To that end, I want to see if I can move towards a more portfolio-based assessment system with clear goals that students can personalize and work toward. Part of that will be changing my listening/reading quizzes from having “A/B/C” rubrics to just listing the approximate performance/proficiency level the student demonstrated instead, so that the emphasis is on building performances towards lasting proficiency.

Additionally, I want to try to give only feedback (no grades) on writing and speaking performances as much as I can get away with. Students just look at grades on assignments and trash the rest, so I want to make sure my feedback is actually doing something for them and that it doesn’t go to waste. They have to be able to do something with it, which might end up being revisions and resubmissions. Sooooo that will require a bit more thinking as well, as red-pen-ifying a piece of writing (or a speaking sample) doesn’t do much for a student’s acquisition.

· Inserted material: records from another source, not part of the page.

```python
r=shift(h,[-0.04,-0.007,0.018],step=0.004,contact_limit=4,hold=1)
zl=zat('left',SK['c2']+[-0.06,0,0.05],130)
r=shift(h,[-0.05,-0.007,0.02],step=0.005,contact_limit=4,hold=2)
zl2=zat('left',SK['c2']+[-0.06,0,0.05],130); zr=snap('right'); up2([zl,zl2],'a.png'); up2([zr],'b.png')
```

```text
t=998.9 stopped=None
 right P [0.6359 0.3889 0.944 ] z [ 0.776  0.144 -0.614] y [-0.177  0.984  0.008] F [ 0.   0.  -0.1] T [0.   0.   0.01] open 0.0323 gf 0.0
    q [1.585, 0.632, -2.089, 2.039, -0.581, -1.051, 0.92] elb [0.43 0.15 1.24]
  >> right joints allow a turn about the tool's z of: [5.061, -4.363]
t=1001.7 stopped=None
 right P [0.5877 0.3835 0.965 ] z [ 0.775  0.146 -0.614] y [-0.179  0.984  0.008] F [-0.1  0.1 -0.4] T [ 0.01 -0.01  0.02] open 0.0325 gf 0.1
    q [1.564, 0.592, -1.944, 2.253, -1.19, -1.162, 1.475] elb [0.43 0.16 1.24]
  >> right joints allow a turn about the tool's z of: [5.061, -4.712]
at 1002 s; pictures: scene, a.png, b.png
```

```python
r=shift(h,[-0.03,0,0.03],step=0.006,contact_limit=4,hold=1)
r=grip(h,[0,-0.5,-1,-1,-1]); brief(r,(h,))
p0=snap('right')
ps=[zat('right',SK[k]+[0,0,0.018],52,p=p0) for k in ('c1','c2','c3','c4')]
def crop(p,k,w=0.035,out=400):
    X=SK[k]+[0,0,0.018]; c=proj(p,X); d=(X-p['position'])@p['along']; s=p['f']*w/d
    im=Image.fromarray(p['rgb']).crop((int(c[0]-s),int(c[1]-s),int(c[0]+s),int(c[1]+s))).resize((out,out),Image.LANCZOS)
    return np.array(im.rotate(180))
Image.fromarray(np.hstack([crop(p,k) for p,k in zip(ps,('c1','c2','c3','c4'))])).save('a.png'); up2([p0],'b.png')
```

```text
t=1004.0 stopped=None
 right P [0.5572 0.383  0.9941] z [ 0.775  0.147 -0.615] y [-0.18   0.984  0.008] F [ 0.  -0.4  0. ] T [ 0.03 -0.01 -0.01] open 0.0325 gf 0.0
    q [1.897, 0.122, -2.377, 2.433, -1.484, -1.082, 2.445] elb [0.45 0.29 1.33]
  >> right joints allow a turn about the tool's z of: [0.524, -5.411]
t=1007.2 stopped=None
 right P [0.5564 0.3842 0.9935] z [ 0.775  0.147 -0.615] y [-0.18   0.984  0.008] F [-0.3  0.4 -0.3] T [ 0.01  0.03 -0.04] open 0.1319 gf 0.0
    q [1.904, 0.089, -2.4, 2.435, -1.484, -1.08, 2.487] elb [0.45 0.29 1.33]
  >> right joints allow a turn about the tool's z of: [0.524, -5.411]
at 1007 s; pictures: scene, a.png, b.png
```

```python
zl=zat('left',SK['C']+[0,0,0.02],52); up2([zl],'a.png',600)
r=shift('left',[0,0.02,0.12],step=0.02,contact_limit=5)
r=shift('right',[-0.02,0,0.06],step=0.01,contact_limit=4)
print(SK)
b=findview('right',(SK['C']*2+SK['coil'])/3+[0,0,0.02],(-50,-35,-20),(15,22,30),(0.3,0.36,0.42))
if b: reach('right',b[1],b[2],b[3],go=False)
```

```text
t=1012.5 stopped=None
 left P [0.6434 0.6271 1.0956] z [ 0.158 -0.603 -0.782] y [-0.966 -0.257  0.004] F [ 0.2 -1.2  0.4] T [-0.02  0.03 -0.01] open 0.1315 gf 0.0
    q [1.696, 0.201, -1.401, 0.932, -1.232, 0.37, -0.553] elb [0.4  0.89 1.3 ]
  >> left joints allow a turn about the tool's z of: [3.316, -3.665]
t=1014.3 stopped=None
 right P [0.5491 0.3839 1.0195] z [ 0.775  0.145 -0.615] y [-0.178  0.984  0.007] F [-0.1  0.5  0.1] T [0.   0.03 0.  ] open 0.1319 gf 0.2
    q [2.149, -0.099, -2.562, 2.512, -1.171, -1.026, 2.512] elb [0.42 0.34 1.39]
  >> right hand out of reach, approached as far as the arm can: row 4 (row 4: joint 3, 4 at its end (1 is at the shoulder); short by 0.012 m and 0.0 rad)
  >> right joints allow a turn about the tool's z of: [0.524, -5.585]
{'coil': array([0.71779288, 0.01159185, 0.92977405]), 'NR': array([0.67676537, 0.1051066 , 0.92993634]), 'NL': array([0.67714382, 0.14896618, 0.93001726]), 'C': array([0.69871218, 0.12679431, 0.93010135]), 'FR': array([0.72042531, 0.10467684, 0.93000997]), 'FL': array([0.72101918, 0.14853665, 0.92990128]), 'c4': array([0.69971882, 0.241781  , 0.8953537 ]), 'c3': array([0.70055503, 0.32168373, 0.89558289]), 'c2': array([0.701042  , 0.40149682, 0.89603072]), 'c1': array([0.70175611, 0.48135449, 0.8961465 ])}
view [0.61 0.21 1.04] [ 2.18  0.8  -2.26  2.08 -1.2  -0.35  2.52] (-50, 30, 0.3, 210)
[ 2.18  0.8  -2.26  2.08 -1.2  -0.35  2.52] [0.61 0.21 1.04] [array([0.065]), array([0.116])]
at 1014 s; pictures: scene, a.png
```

But some kids want that red pen! I’ll be thinking on this a lot.

Choosing / Creating Rubrics That Show Growth

I learned a lot from my Avant ADVANCE training about what the different proficiency sublevels actually look like. I think that this knowledge could help me craft better writing/speaking continua that help students see the stair steps they are making towards higher proficiency. They need to be granular enough to be able to demonstrate growth, but student-friendly / not crazy technical. I started creating a writing continuum based on that training, but I think it needs a lot of work for me to feel comfortable using it as a tool for my students’ reflection and learning.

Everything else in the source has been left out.